Disregard For Own Life
The award of a Victoria Cross was sometimes for exceptional bravery in the face of the enemy but for events that did not necessarily entail heroic charges or battles directly engaging the foe. The award to Private William Boynton Butler was a case in poin
William Boynton Butler was born in Armley, Leeds, Yorkshire, on 20 November 1894. He was the illegitimate son of William Boynton, a colliery worker, and his partner Caroline Butler, a wool weaver. In fact, his parents married shortly after his birth in December that year, by which point he had already been given his mother’s surname as his own surname and his father’s surname as his second Christian name. William Butler’s childhood was spent at his family’s modest home in Hunslet, Carr, Leeds, where he lived with his parents and his brother and three sisters. He was educated locally at St Oswald’s School in Hunslet, which he left around 1907. Butler, who was quiet and unassuming, spent some seven years working down the pit as a pony driver, in the same coal mine as his father, before enlisting.
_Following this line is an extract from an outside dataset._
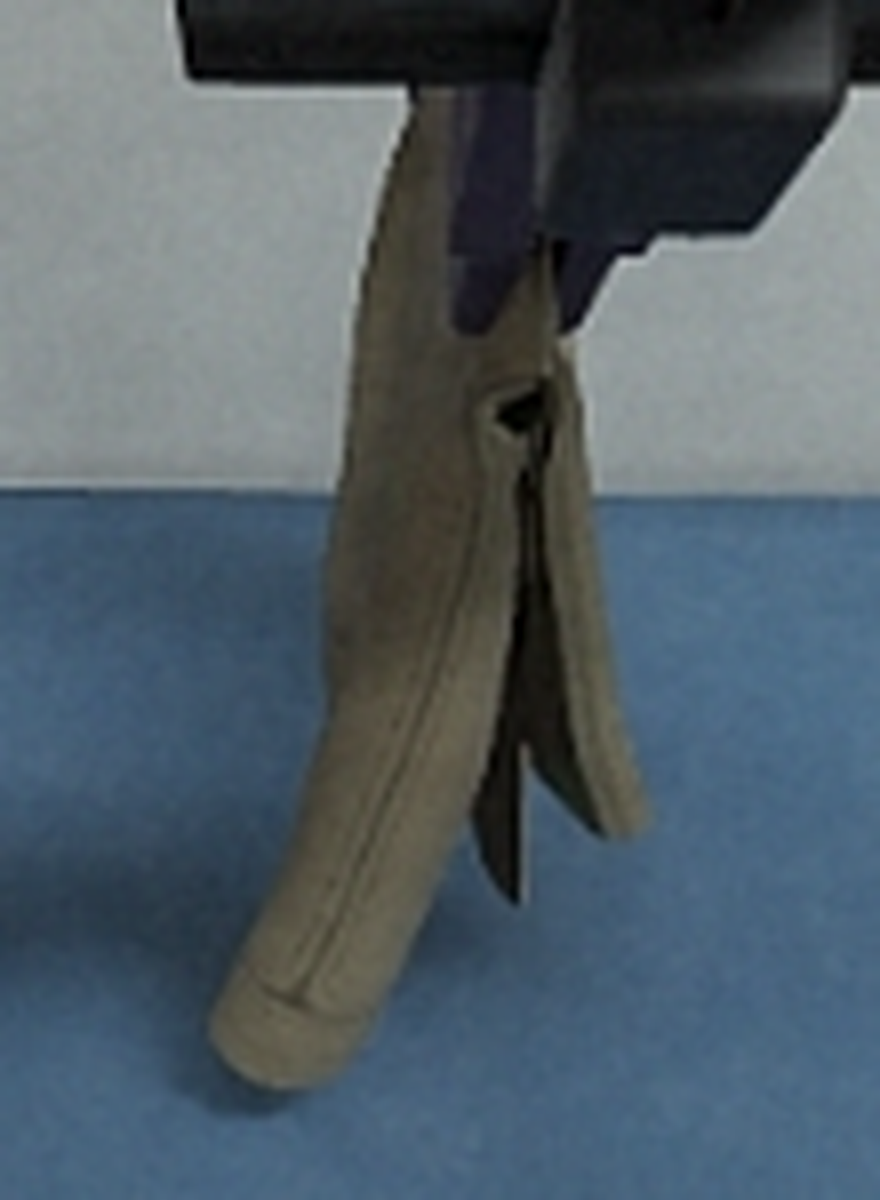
He eventually joined one of the newly created ‘Bantam Battalions’ (for men of less than 5 foot 3 inches in height), the 17th (2nd Leeds Pals), West Yorkshire Regiment, in Leeds on 9 January 1915. He had previously been turned down for the military on the grounds that he was too short at 5 feet 2½ inches tall. Once in the Army, Butler was attached to a Trench Mortar Battery and was trained at Ilkley, Yorkshire. By June 1916, he was serving on the Western Front attached to the 106th Trench Mortar Battery. This was also known as a Stokes Mortar battery after the name of the weapon’s inventor. On 6 August 1917, Butler was in charge of a mortar on the British line east of L’Empire, France. His precise position was between Cambrai and St Quentin, some 60 miles south of the Third Battle of Ypres, which commenced in Flanders on 31 July – exactly a week earlier. In fact, on 5 August, the 17th West Yorkshires had been relieved from their front-line position by the 19th Durham Light Infantry, returning to billets at L’Empire.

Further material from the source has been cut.